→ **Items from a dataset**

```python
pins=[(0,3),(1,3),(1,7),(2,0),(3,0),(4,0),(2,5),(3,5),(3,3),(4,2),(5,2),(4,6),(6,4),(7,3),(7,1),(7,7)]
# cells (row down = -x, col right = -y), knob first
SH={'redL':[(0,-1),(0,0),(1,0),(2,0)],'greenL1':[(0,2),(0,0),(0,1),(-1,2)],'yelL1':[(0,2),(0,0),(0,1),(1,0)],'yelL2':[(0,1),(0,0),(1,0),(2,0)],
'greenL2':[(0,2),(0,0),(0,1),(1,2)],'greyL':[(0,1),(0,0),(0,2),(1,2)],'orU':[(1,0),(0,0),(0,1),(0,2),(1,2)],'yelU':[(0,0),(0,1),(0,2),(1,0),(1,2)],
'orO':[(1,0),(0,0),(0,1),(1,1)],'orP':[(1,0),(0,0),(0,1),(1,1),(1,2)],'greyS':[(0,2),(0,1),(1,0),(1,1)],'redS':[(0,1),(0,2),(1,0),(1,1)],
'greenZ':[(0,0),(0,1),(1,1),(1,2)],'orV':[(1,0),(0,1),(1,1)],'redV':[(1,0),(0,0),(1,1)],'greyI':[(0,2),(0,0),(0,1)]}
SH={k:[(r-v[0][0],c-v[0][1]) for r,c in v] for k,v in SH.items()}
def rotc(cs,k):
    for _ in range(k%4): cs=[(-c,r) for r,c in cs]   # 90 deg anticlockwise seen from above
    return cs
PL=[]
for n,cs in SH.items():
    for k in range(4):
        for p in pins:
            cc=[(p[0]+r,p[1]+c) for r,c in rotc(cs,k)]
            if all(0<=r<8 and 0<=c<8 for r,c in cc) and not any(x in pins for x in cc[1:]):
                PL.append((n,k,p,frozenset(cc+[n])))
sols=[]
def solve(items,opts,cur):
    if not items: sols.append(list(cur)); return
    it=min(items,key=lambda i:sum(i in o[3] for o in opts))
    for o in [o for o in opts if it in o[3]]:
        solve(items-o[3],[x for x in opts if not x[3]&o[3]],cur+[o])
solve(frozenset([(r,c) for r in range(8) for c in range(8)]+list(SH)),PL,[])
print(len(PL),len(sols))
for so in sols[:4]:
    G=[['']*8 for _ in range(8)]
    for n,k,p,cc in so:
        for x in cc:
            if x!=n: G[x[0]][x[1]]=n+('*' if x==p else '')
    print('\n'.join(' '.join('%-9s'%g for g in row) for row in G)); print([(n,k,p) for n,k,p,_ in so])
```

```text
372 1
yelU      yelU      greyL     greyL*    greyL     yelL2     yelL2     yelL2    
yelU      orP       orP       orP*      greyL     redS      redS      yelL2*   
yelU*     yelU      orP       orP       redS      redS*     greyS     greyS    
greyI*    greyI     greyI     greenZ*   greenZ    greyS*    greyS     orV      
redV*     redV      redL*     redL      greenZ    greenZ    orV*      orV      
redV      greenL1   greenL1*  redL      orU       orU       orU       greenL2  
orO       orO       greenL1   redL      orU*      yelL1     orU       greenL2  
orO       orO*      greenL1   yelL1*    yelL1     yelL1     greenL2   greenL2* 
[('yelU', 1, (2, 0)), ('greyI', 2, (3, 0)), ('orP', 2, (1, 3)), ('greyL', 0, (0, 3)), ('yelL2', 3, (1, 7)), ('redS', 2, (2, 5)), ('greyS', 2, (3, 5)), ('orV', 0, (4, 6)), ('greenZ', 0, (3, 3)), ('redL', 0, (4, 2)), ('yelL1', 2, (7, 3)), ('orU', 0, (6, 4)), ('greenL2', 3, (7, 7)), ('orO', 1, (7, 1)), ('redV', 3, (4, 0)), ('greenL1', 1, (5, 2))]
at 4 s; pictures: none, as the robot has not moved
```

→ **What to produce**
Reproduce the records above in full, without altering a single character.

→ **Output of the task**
```python
pins=[(0,3),(1,3),(1,7),(2,0),(3,0),(4,0),(2,5),(3,5),(3,3),(4,2),(5,2),(4,6),(6,4),(7,3),(7,1),(7,7)]
# cells (row down = -x, col right = -y), knob first
SH={'redL':[(0,-1),(0,0),(1,0),(2,0)],'greenL1':[(0,2),(0,0),(0,1),(-1,2)],'yelL1':[(0,2),(0,0),(0,1),(1,0)],'yelL2':[(0,1),(0,0),(1,0),(2,0)],
'greenL2':[(0,2),(0,0),(0,1),(1,2)],'greyL':[(0,1),(0,0),(0,2),(1,2)],'orU':[(1,0),(0,0),(0,1),(0,2),(1,2)],'yelU':[(0,0),(0,1),(0,2),(1,0),(1,2)],
'orO':[(1,0),(0,0),(0,1),(1,1)],'orP':[(1,0),(0,0),(0,1),(1,1),(1,2)],'greyS':[(0,2),(0,1),(1,0),(1,1)],'redS':[(0,1),(0,2),(1,0),(1,1)],
'greenZ':[(0,0),(0,1),(1,1),(1,2)],'orV':[(1,0),(0,1),(1,1)],'redV':[(1,0),(0,0),(1,1)],'greyI':[(0,2),(0,0),(0,1)]}
SH={k:[(r-v[0][0],c-v[0][1]) for r,c in v] for k,v in SH.items()}
def rotc(cs,k):
    for _ in range(k%4): cs=[(-c,r) for r,c in cs]   # 90 deg anticlockwise seen from above
    return cs
PL=[]
for n,cs in SH.items():
    for k in range(4):
        for p in pins:
            cc=[(p[0]+r,p[1]+c) for r,c in rotc(cs,k)]
            if all(0<=r<8 and 0<=c<8 for r,c in cc) and not any(x in pins for x in cc[1:]):
                PL.append((n,k,p,frozenset(cc+[n])))
sols=[]
def solve(items,opts,cur):
    if not items: sols.append(list(cur)); return
    it=min(items,key=lambda i:sum(i in o[3] for o in opts))
    for o in [o for o in opts if it in o[3]]:
        solve(items-o[3],[x for x in opts if not x[3]&o[3]],cur+[o])
solve(frozenset([(r,c) for r in range(8) for c in range(8)]+list(SH)),PL,[])
print(len(PL),len(sols))
for so in sols[:4]:
    G=[['']*8 for _ in range(8)]
    for n,k,p,cc in so:
        for x in cc:
            if x!=n: G[x[0]][x[1]]=n+('*' if x==p else '')
    print('\n'.join(' '.join('%-9s'%g for g in row) for row in G)); print([(n,k,p) for n,k,p,_ in so])
```

```text
372 1
yelU      yelU      greyL     greyL*    greyL     yelL2     yelL2     yelL2    
yelU      orP       orP       orP*      greyL     redS      redS      yelL2*   
yelU*     yelU      orP       orP       redS      redS*     greyS     greyS    
greyI*    greyI     greyI     greenZ*   greenZ    greyS*    greyS     orV      
redV*     redV      redL*     redL      greenZ    greenZ    orV*      orV      
redV      greenL1   greenL1*  redL      orU       orU       orU       greenL2  
orO       orO       greenL1   redL      orU*      yelL1     orU       greenL2  
orO       orO*      greenL1   yelL1*    yelL1     yelL1     greenL2   greenL2* 
[('yelU', 1, (2, 0)), ('greyI', 2, (3, 0)), ('orP', 2, (1, 3)), ('greyL', 0, (0, 3)), ('yelL2', 3, (1, 7)), ('redS', 2, (2, 5)), ('greyS', 2, (3, 5)), ('orV', 0, (4, 6)), ('greenZ', 0, (3, 3)), ('redL', 0, (4, 2)), ('yelL1', 2, (7, 3)), ('orU', 0, (6, 4)), ('greenL2', 3, (7, 7)), ('orO', 1, (7, 1)), ('redV', 3, (4, 0)), ('greenL1', 1, (5, 2))]
at 4 s; pictures: none, as the robot has not moved
```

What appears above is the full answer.